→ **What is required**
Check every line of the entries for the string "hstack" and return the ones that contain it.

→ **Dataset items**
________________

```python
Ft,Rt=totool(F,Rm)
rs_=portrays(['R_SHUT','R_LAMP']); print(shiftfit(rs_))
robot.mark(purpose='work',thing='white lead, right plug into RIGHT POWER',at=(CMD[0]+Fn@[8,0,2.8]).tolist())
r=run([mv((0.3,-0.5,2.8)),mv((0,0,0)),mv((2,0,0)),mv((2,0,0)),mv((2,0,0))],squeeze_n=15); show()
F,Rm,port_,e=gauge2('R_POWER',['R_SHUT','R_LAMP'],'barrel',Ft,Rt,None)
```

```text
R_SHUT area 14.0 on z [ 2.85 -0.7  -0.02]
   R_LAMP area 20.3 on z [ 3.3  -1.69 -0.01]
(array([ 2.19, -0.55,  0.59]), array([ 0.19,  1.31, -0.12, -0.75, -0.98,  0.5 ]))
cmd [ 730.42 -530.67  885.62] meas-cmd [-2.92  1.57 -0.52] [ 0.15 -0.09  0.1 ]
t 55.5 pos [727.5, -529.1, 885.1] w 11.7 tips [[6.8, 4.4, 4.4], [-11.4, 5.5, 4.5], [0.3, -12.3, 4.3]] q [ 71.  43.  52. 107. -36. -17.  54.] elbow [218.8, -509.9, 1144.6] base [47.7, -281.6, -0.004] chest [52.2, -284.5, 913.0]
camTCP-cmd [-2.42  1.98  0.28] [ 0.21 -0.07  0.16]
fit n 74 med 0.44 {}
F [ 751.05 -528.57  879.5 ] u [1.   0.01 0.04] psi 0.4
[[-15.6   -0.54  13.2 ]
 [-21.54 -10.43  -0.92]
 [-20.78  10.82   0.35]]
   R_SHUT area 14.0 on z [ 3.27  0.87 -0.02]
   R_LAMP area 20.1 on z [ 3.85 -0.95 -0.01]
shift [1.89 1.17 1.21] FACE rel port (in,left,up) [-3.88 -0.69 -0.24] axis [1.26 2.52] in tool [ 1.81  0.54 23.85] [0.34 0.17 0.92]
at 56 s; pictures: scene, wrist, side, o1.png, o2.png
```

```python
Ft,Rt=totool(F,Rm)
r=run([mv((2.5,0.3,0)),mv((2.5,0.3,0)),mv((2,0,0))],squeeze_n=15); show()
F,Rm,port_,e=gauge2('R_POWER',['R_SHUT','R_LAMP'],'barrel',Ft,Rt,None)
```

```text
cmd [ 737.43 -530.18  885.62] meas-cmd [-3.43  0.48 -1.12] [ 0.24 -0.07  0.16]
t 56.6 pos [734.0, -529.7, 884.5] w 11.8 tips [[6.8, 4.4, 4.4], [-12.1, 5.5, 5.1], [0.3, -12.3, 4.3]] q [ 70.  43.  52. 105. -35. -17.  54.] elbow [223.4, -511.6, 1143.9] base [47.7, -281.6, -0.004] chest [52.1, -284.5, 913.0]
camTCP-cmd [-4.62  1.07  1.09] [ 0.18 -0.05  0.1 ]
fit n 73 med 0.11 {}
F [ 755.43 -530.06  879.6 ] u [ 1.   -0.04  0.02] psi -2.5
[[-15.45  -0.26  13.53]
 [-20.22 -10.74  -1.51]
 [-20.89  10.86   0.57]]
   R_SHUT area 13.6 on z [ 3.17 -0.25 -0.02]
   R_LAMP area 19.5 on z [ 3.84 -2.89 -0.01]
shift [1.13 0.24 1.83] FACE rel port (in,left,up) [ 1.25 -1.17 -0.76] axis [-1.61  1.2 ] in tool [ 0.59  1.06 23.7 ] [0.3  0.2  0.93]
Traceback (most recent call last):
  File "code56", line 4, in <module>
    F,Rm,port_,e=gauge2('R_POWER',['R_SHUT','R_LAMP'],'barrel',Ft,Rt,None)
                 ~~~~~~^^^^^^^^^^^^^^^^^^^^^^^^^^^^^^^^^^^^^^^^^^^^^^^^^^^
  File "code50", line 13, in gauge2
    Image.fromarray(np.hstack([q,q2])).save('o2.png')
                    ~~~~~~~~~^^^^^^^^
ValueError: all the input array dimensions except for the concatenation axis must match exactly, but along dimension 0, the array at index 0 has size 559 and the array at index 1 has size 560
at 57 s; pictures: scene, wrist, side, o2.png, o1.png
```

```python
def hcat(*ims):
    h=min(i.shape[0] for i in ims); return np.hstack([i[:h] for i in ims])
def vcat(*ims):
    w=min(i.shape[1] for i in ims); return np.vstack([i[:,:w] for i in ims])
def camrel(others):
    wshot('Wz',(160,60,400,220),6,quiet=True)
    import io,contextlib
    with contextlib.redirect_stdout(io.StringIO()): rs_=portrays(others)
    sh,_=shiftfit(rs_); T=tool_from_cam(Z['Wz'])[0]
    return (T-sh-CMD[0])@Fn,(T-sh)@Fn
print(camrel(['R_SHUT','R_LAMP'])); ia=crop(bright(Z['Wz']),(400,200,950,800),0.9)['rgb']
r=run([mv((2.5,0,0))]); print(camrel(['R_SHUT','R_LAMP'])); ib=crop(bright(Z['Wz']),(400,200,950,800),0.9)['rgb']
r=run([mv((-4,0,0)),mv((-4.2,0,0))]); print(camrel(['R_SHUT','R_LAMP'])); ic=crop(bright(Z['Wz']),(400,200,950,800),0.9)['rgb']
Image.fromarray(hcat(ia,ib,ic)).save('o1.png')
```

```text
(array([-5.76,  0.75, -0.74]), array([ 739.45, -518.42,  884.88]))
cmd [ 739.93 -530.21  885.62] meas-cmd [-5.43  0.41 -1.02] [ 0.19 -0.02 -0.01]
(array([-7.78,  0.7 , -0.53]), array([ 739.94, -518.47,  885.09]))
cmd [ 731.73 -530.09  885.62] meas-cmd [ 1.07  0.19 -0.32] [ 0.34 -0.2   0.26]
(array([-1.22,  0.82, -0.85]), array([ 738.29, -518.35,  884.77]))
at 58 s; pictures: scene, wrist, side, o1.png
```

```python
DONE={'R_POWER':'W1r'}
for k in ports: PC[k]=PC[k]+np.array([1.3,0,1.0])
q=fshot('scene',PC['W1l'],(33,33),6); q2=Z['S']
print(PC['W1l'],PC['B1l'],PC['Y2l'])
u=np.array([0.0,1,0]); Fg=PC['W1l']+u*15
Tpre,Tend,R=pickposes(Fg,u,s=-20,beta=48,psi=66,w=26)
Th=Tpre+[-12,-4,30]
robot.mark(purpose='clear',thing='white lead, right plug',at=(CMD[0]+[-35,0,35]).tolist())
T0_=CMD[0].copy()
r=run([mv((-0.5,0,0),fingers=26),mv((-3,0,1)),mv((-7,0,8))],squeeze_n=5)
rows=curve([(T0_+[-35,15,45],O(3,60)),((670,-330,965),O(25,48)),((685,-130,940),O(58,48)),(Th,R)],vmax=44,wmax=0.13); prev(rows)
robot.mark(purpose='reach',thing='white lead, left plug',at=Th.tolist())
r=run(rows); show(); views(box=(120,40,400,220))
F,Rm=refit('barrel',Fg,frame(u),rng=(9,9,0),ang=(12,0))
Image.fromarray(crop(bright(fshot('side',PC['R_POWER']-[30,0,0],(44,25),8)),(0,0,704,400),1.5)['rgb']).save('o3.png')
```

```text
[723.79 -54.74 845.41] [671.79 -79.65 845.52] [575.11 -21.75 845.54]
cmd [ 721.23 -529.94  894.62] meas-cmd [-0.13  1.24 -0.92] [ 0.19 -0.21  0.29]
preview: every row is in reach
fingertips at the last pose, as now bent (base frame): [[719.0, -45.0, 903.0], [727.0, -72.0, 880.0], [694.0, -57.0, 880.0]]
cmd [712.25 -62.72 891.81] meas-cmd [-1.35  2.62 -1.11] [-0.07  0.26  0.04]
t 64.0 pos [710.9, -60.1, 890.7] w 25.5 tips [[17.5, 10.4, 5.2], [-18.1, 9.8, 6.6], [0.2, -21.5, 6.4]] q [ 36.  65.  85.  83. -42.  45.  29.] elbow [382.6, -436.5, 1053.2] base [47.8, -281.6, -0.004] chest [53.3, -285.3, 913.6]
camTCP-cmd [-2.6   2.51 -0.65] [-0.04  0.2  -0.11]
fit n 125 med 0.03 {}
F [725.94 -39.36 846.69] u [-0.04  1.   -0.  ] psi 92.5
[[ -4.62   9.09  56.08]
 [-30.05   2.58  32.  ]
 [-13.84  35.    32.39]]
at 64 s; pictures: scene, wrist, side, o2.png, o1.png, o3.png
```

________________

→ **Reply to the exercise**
    Image.fromarray(np.hstack([q,q2])).save('o2.png')
    h=min(i.shape[0] for i in ims); return np.hstack([i[:h] for i in ims])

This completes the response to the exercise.